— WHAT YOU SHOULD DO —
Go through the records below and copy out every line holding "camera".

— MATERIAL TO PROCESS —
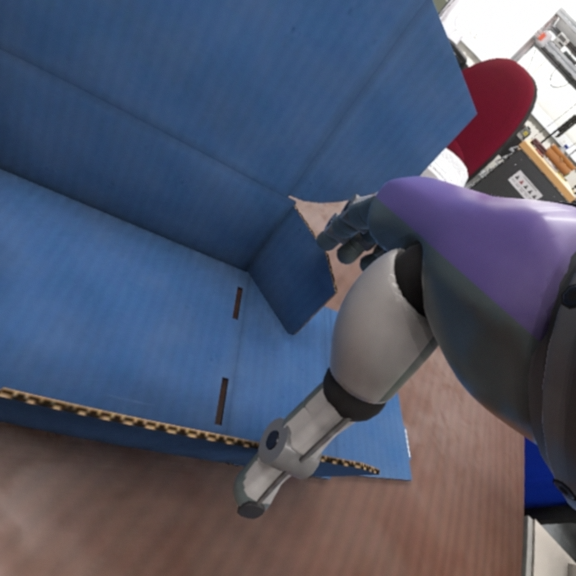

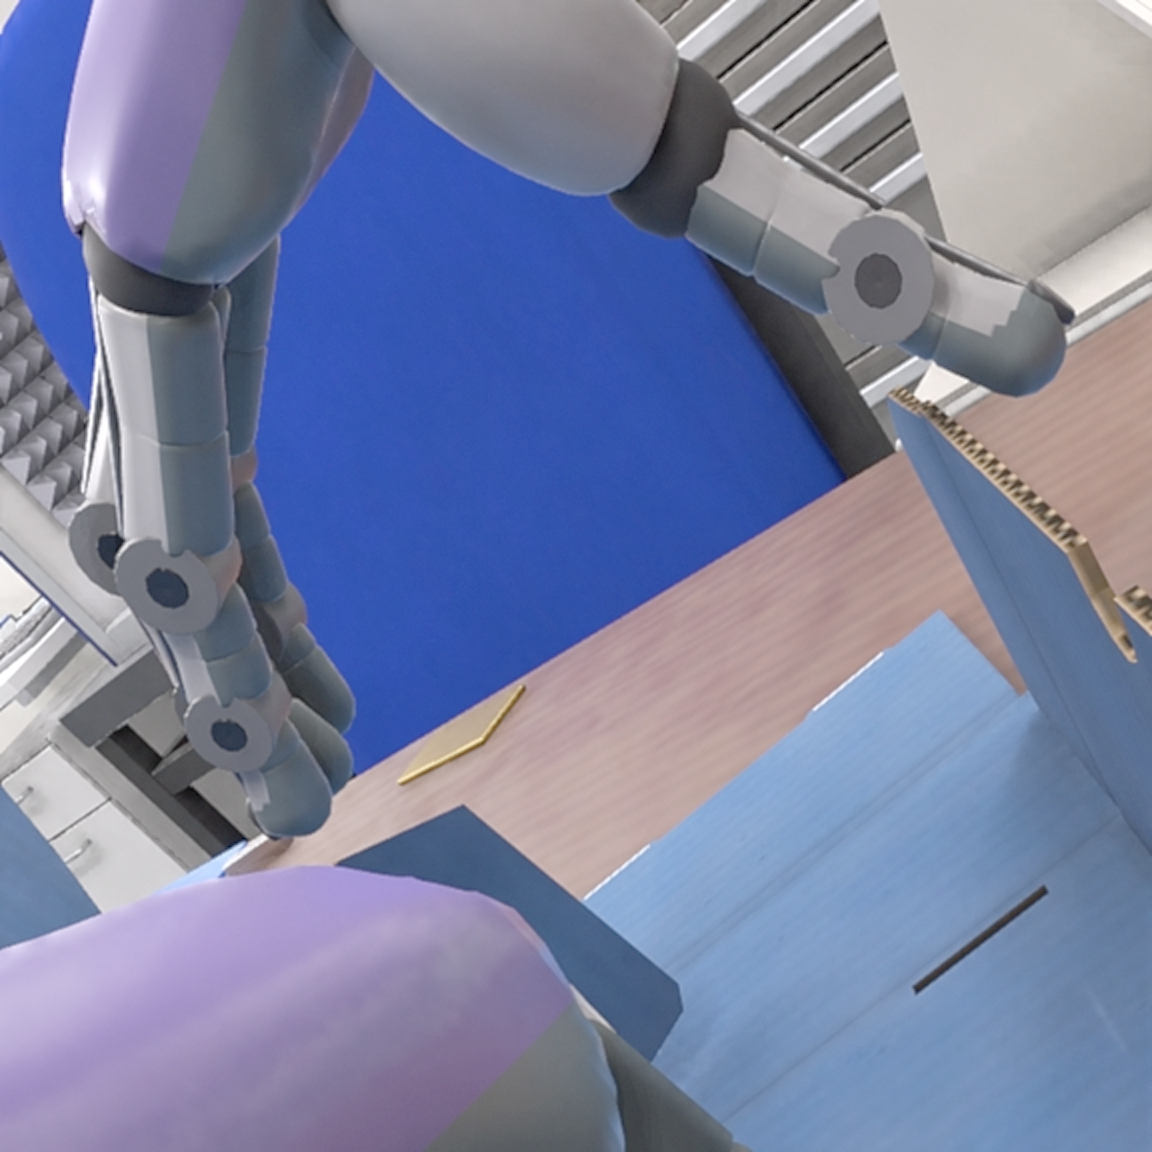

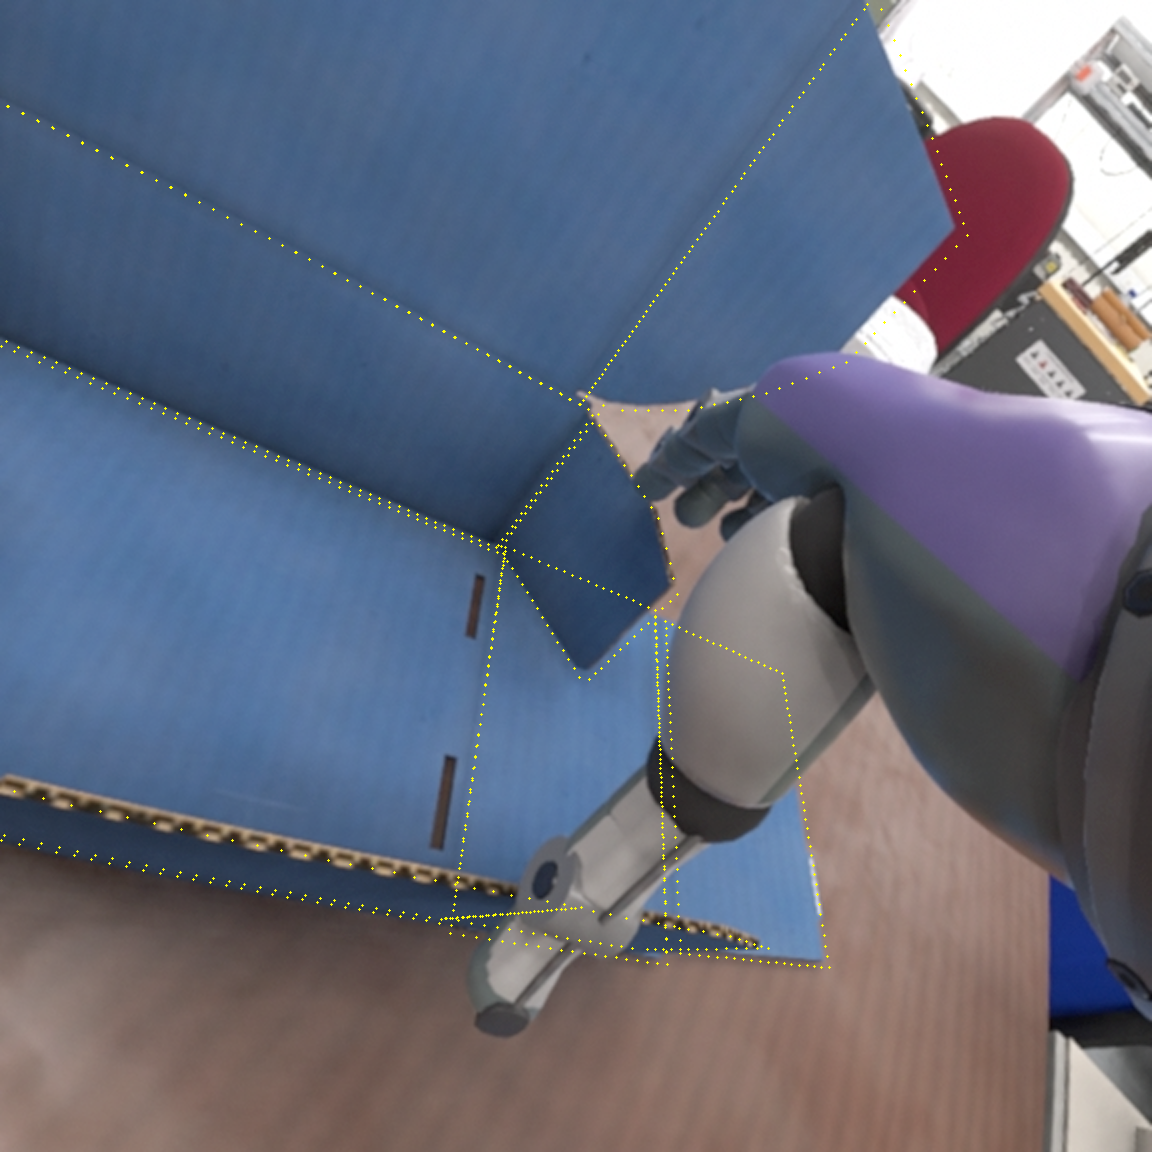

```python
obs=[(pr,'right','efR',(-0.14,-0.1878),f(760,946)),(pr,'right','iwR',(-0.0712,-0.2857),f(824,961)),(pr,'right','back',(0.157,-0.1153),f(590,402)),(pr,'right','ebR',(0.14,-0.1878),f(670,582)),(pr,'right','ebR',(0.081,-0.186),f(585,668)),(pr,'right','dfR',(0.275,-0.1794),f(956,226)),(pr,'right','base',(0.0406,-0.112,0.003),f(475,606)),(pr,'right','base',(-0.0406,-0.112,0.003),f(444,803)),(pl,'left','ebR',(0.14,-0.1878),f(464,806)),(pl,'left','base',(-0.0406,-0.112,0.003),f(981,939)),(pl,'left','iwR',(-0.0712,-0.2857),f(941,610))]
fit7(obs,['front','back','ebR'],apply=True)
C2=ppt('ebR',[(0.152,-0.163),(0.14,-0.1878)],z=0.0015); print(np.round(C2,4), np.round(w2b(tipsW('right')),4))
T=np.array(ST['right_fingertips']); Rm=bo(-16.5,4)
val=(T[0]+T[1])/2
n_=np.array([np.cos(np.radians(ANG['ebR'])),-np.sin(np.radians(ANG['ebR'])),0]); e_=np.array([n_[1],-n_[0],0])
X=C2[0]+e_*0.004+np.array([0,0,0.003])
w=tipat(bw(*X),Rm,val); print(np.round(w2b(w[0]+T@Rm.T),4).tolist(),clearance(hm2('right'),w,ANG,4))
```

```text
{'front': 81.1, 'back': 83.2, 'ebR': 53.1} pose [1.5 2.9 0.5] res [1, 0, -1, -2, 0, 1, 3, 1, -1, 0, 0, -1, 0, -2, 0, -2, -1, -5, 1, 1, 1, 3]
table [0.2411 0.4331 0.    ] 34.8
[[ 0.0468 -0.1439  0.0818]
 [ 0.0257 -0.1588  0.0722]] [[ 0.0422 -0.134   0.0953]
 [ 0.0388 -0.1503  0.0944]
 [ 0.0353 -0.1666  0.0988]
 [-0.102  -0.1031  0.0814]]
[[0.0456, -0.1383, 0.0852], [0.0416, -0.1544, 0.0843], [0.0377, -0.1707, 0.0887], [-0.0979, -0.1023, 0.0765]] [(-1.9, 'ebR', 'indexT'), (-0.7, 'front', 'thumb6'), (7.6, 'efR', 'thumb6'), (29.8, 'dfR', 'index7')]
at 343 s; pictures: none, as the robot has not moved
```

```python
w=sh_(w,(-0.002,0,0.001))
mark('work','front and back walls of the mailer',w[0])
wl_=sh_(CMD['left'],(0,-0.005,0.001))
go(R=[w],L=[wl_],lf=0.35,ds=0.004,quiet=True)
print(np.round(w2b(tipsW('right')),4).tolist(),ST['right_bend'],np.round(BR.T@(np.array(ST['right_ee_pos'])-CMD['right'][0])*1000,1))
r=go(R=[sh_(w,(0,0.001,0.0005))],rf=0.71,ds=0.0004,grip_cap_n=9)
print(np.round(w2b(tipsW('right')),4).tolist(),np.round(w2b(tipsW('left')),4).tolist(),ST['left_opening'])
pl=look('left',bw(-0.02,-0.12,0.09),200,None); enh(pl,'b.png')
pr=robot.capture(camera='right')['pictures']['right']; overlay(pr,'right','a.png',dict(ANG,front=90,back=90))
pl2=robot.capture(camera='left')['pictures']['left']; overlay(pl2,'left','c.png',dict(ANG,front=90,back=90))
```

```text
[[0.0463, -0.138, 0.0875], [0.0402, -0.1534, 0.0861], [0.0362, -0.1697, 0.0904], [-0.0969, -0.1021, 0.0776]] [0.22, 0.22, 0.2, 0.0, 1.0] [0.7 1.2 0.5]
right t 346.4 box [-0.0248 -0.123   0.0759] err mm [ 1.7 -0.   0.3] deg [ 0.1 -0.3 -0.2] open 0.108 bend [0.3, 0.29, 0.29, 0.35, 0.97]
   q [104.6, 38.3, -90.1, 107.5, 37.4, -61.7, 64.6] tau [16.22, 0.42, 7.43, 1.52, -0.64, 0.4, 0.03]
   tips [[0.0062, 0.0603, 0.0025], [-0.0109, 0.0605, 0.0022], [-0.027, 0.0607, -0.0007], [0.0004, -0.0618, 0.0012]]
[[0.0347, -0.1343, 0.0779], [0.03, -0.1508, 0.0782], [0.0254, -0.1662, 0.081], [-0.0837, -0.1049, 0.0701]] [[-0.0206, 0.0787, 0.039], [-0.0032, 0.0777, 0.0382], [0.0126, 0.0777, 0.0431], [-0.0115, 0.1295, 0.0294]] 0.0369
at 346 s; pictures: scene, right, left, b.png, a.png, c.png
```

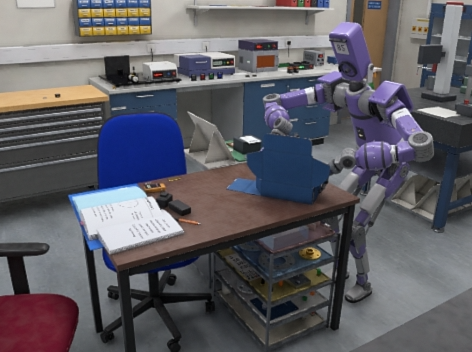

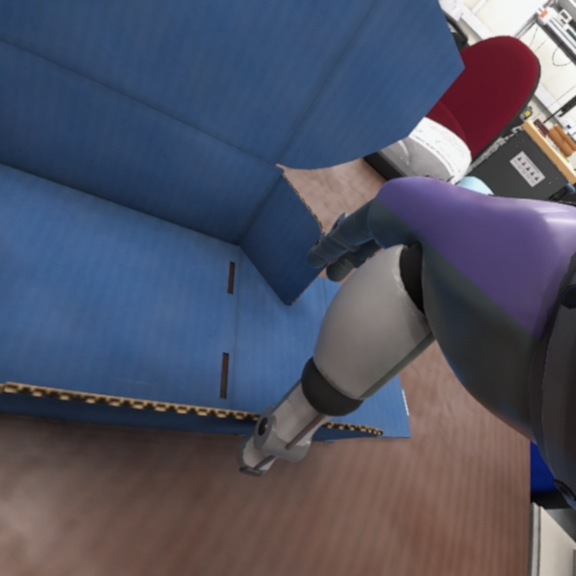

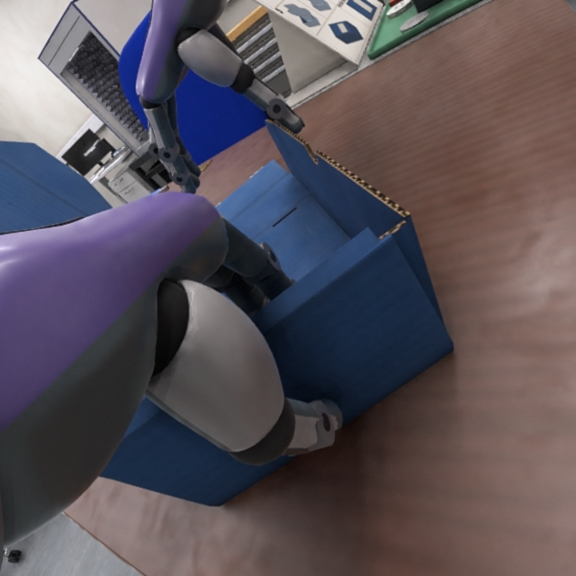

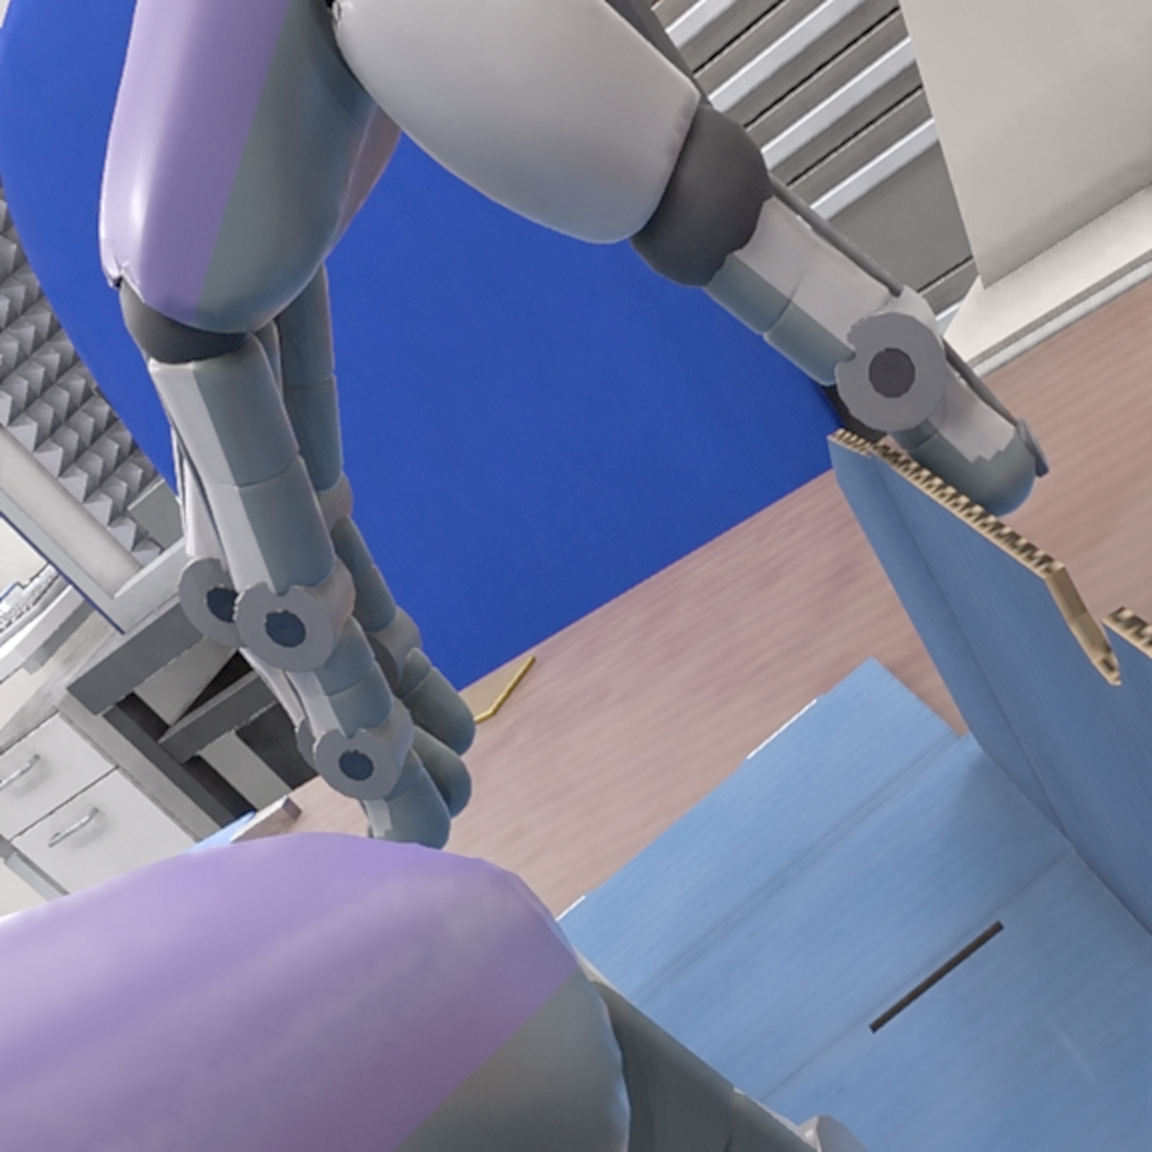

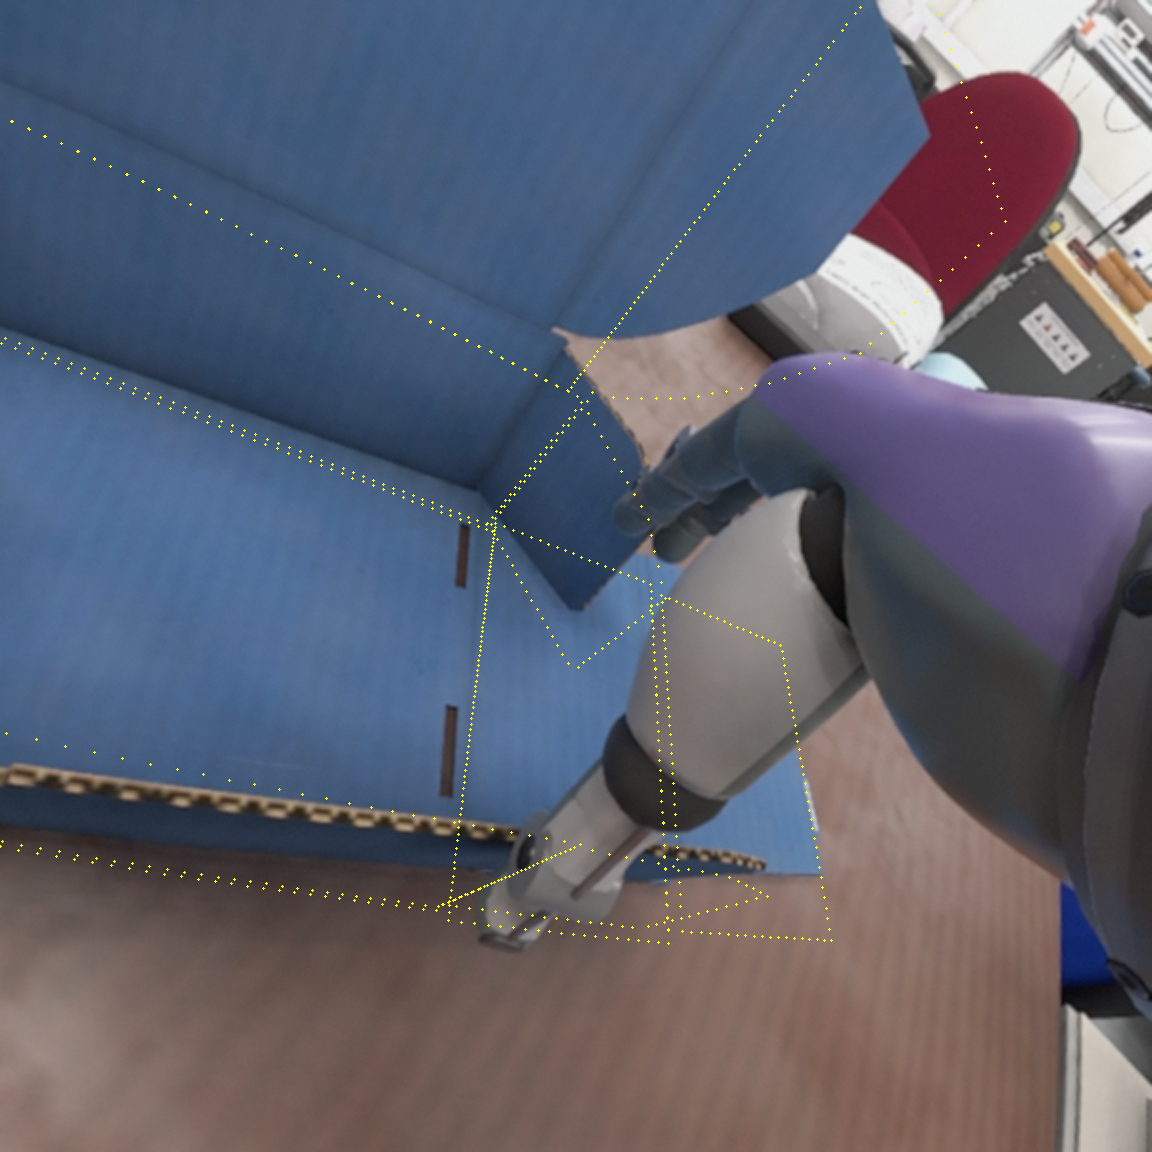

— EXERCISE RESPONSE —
pr=robot.capture(camera='right')['pictures']['right']; overlay(pr,'right','a.png',dict(ANG,front=90,back=90))
pl2=robot.capture(camera='left')['pictures']['left']; overlay(pl2,'left','c.png',dict(ANG,front=90,back=90))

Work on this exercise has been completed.